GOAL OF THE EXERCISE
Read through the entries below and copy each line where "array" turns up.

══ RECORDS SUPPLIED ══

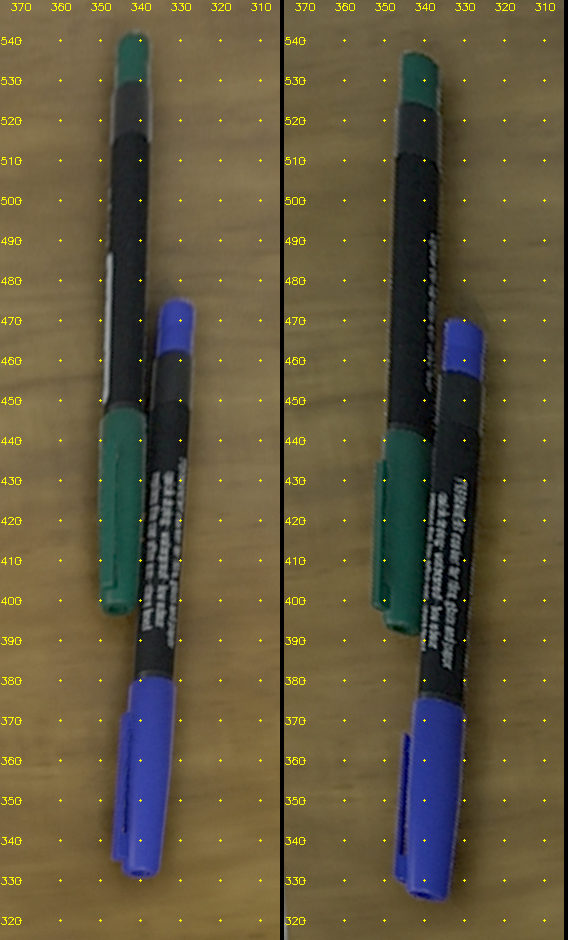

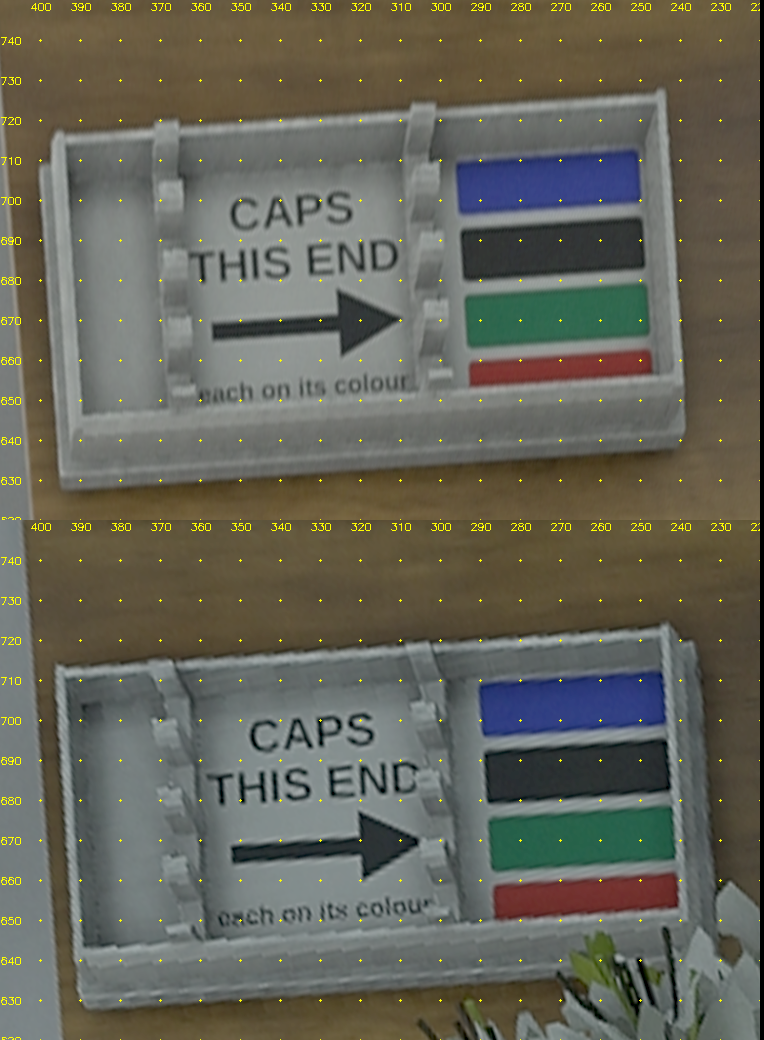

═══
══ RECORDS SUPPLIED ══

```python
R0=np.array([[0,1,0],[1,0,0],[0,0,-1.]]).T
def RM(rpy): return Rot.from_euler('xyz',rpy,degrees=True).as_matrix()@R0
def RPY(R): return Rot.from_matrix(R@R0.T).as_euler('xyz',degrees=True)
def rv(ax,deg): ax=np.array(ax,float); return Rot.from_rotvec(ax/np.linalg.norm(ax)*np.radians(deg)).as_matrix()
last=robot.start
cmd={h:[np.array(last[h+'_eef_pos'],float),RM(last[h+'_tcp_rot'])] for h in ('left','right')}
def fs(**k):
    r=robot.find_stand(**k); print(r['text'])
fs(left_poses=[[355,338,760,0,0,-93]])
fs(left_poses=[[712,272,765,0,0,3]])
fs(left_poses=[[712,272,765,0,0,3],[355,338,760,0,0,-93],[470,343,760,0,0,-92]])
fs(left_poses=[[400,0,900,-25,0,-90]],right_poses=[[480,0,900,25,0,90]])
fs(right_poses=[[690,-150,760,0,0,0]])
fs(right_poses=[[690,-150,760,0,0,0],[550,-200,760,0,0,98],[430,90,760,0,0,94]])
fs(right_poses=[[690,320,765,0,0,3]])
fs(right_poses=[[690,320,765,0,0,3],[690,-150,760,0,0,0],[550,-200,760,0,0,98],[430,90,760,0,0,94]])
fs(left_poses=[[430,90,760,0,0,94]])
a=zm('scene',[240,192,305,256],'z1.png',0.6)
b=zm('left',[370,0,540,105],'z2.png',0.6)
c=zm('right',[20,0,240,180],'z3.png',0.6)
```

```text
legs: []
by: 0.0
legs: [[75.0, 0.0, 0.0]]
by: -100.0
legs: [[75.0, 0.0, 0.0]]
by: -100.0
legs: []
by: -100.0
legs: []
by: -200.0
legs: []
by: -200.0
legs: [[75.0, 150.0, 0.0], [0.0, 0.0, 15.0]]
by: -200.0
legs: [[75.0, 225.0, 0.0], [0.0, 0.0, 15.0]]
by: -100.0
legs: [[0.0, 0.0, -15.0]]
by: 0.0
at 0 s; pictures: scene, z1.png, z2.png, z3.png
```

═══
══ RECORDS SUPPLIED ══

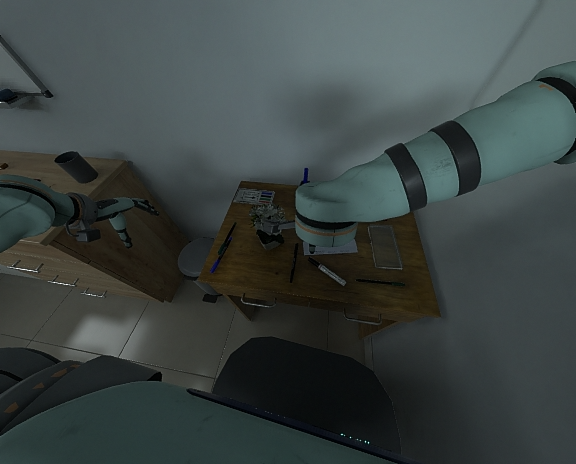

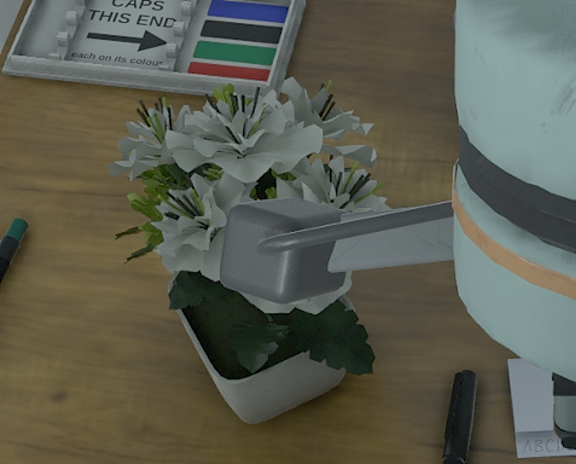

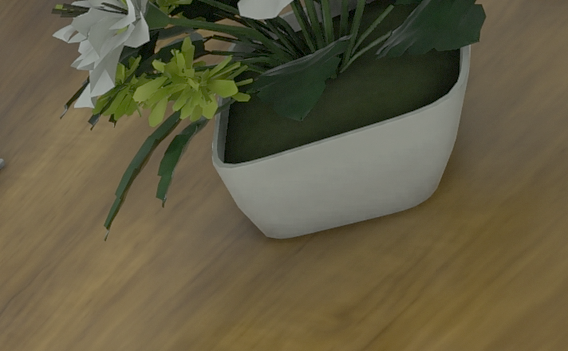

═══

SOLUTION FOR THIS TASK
R0=np.array([[0,1,0],[1,0,0],[0,0,-1.]]).T
def rv(ax,deg): ax=np.array(ax,float); return Rot.from_rotvec(ax/np.linalg.norm(ax)*np.radians(deg)).as_matrix()
cmd={h:[np.array(last[h+'_eef_pos'],float),RM(last[h+'_tcp_rot'])] for h in ('left','right')}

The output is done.